Marketing Analytics is very much different from predictive analytics in that, the area of concentration is more customer focused, based on future consumer behavior which has many latent components involved.
Predictive Analytics is used in a wider range of applications besides marketing. The key to PA is the cross over from different business processes f.e. using credit & fraud models in marketing applicatons as well. If you look at the original definition of predictive analytics it captures any analytics that support decision making based on expectations of future values
"Predictive analytics connects data to effective action by drawing reliable conclusions about current conditions and future events."
If I take a wider view I'ld describe PA as:
Predictive analytics, like enterprise resource planning (ERP) and customer relationship management (CRM), is both a business process and a set of related technologies. Predictive analytics leverages an organization’s business knowledge by applying sophisticated analytic techniques to enterprise data. The resulting insights can lead to actions that demonstrably change how people behave as customers, employees, patients, students, and citizens.

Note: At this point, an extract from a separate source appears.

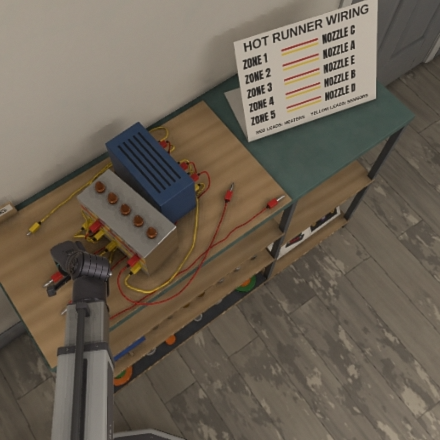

The predictive analytics process begins by exploring how specific business issues relate to data describing people’s characteristics, attitudes, and behavior. These numeric and free-form data sets, which originate from both internal systems and third party providers, are cleansed, transformed, and evaluated using statistical, mathematical, and other algorithmic techniques. These techniques generate models for classification, segmentation, forecasting, pattern recognition, sequence and association detection, anomaly identification, profiling, propensity scoring, rule induction, text mining, and advanced visualization.
Combining predictive analytic models with organizational business knowledge provides insight into such critical issues as customer acquisition and retention, up-selling and cross-selling, fraud detection, and outcome improvement. Through measuring uncertainty surrounding these issues, predictive analytics enables proactive risk management, refining key decision making processes through controlled, iterative testing of potential actions and their likely intended—and unintended—consequences. These findings and their corresponding business rules can then be deployed within front-line operational systems to identify new revenue opportunities, measurable cost savings, repeatable process improvements, and sustainable competitive advantages.
Predictive analytics carries strategic and tactical ramifications for organizations that recognize the inherent value locked within their existing enterprise data. Strategically, predictive analytics provides a quantitative foundation for rapidly identifying, objectively evaluating, and confidently pursuing new market opportunities. Tactically, predictive analytics identifies precisely whom to target, how to reach them, when to make contact, and what messages
Although I agree that PA is conceptually a wider body of work than MA, rarely have I seen organizations treat it as a separate function or an enterprise level function. We typically see PA fall into a functional area within the organization and not the other way around.
I don't think that means that your statement is not true. It is possible that a company or organization would realize the greatest gain by placing emphasis on PA at an enterprise level. It may simply be the difference in conceptual vs organizational thinking.
Predictive analytics consists of the more substantive theoretical and methodological applications of statistical analyses of quantitative and qualitative data guided by a general conceptual framework and operational objectives. Often, predictive analytics tends to be largely abstract in its interpretation of findings as it builds conclusions primarily on the parameters of the very techniques used in the analyses. Marketing analytics, on the other hand, encompasses predictive analytics and integrates into these analyses the more pragmatic perspectives and interests of sellers and buyers such as the "Returns of Investments" (ROI) and other similar business measures formulated upon the statistical foundations of predictive analytics.